Mucchi di quotidiani e riviste che non si buttano mai. Abiti che non si indossano più ma che restano a ingolfare gli armadi. La mania ha un nome: gli psichiatri americani la chiamano hoarding, sindrome dell’accumulo. A soffrirne, tra gli altri, l’attrice e cantante Lindsay Lohan, che ha rivelato al programma televisivo Usa The Insider come ogni angolo di casa sua debordi di scarpe, vestiti, sciarpe, al punto da non potere camminare, fra mille scatoloni accatastati per terra.
Perché si tengono le cose inutili
Gli accumulatori seriali come lei sanno che dovrebbero liberarsi di tutta quella roba ma non ci riescono. Non si tratta di conservare un tailleur d’annata, utile in tempi di crisi o di moda vintage, o di conservare il biglietto di quel concerto che rimanda a ricordi indimenticabili.
Nei casi patologici ogni cosa viene conservata. Come mai? «Riempirsi la casa di oggetti inutili rivela un’insicurezza di fondo, un ipercontrollo che sconfina nell’ossessione», spiega Roberto Pani (puoi chiedergli un consulto), professore di psicologia clinica e psicopatologia all’Università di Bologna, specializzato nelle dipendenze senza droghe. «È tipico delle persone anziane, che rifiutano di buttare via non solo fotografie e libri che hanno segnato la loro vita, ma persino le medicine scadute. È come se dare una ripulita alla soffitta equivalesse a svuotare di senso tutta la propria esistenza, non riuscendo a selezionare le cose davvero preziose».
Ma riguarda anche 30-35enni che non hanno ancora definito bene la propria personalità. In questi casi, tendono a riempirsi di feticci volti a sottolineare la propria identità maschile o femminile. Tanto per fare un esempio, le donne hanno un portascarpe stracolmo, gli uomini una cassetta degli attrezzi che trabocca di fili elettrici.

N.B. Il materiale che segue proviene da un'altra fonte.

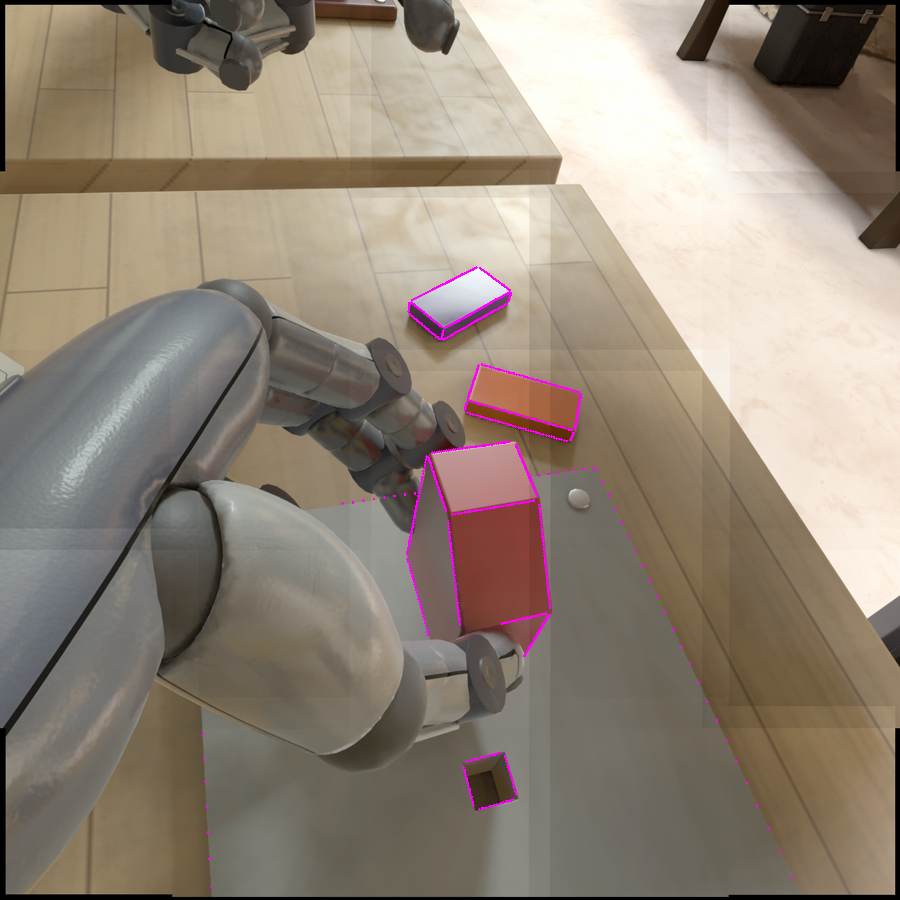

Ma quando questo accumulo è una mania con cui si può convivere, ridimensionandola con piccoli accorgimenti, e quando è invece il segnale di una patologia da curare?
Come liberarsi dall’ossessione
«Il campanello d’allarme suona se la casa diventa invivibile per la quantità di vestiti, giornali, scatole e quant’altro che invadono ogni stanza», dice Roberta Rossi, docente di psicopatologia del comportamento sessuale alla Sapienza di Roma. «Per intervenire sull’ossessione può essere utile una psicoterapia, che faccia riemergere il significato di quelle parti di sé, magari simbolizzate da uno scontrino usato, da cui non ci si stacca».
Se la compulsione a conservare è limitata, ci si può fare forza da soli. «Si può cominciare a dare via un vecchio top e accorgersi che la propria vita non ne è sconvolta», suggerisce Rossi. «Poi si continua a selezionare sempre di più».